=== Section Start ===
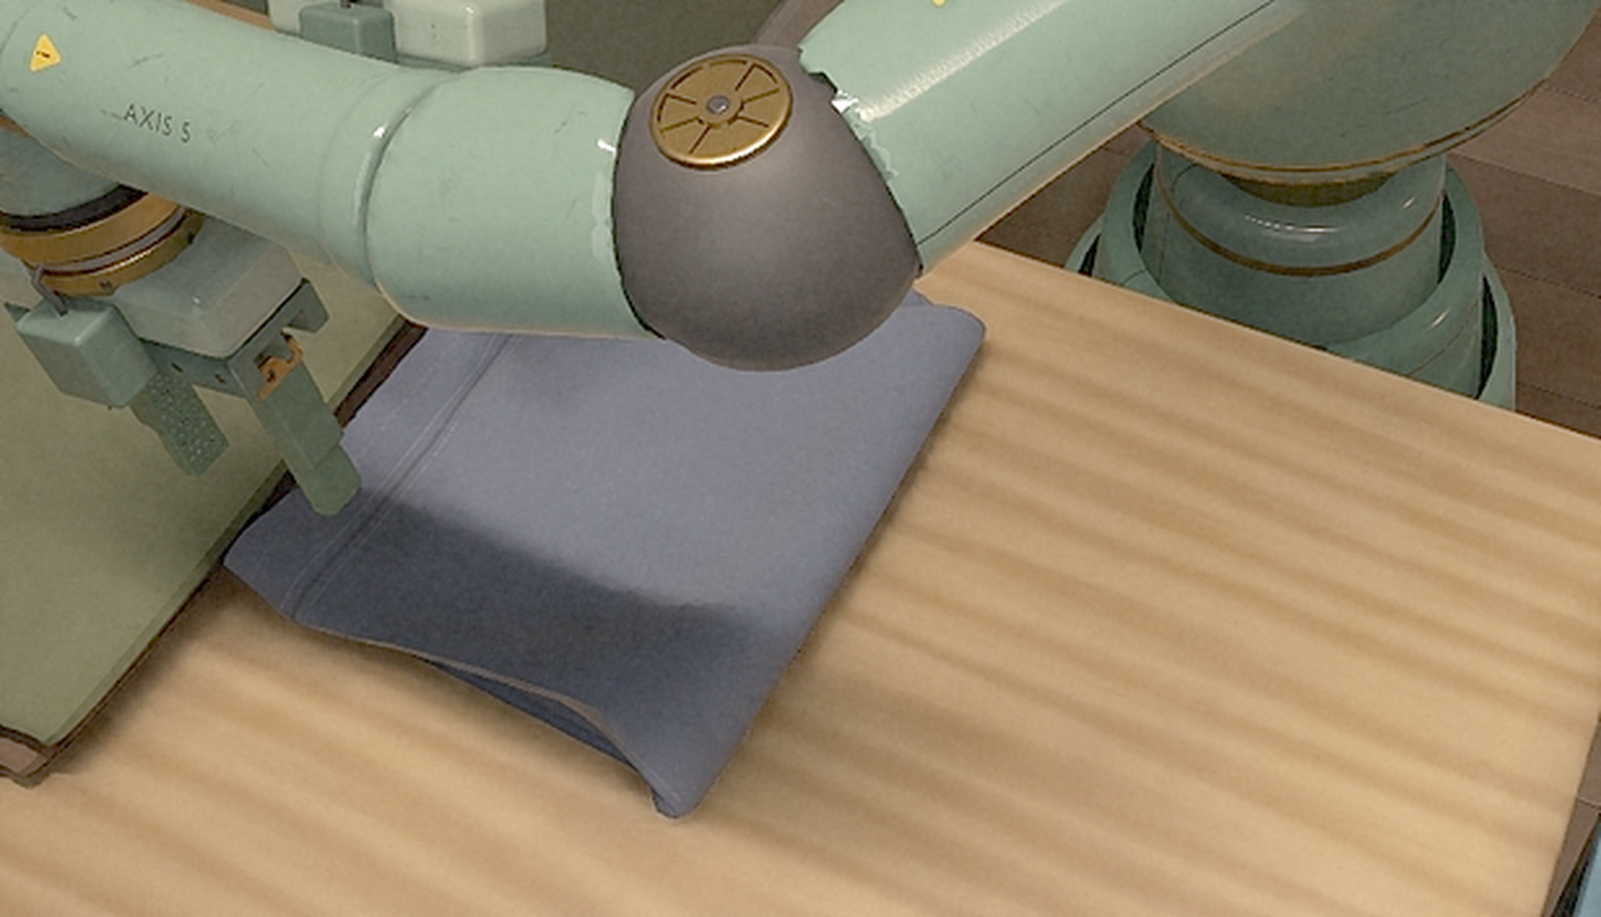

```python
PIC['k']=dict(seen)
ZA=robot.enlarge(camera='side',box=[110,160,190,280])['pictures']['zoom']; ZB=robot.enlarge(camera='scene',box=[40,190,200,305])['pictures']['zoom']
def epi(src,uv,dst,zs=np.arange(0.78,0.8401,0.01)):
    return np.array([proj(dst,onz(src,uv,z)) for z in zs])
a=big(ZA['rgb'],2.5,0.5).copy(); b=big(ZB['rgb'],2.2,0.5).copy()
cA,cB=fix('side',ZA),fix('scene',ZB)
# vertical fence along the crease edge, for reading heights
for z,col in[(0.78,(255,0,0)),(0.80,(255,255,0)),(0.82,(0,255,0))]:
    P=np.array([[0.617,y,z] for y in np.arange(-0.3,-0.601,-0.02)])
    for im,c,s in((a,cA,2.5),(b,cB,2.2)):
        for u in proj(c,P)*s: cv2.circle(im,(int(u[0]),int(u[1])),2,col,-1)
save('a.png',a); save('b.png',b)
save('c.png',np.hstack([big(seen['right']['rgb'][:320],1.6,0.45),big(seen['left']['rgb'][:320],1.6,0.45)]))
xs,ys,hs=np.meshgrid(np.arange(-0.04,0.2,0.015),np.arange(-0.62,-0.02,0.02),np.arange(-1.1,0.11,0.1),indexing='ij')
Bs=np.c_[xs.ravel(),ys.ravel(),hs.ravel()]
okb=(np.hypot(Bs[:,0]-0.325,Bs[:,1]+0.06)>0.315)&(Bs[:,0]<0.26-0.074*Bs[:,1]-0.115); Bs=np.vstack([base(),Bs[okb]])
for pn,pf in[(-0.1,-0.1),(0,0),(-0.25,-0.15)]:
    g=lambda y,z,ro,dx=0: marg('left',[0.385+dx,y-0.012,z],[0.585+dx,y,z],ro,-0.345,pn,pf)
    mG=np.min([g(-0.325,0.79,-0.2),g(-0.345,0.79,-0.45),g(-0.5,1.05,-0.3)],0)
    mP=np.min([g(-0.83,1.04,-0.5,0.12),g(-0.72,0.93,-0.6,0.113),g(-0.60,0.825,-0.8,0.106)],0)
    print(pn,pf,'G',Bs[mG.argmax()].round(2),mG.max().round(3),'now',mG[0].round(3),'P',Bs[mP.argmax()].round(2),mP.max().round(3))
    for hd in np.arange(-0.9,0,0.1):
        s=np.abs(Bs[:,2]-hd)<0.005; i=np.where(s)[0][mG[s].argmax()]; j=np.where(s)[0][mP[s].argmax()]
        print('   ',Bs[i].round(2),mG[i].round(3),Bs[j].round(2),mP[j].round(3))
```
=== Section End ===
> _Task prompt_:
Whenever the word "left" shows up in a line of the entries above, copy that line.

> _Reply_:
save('c.png',np.hstack([big(seen['right']['rgb'][:320],1.6,0.45),big(seen['left']['rgb'][:320],1.6,0.45)]))
    g=lambda y,z,ro,dx=0: marg('left',[0.385+dx,y-0.012,z],[0.585+dx,y,z],ro,-0.345,pn,pf)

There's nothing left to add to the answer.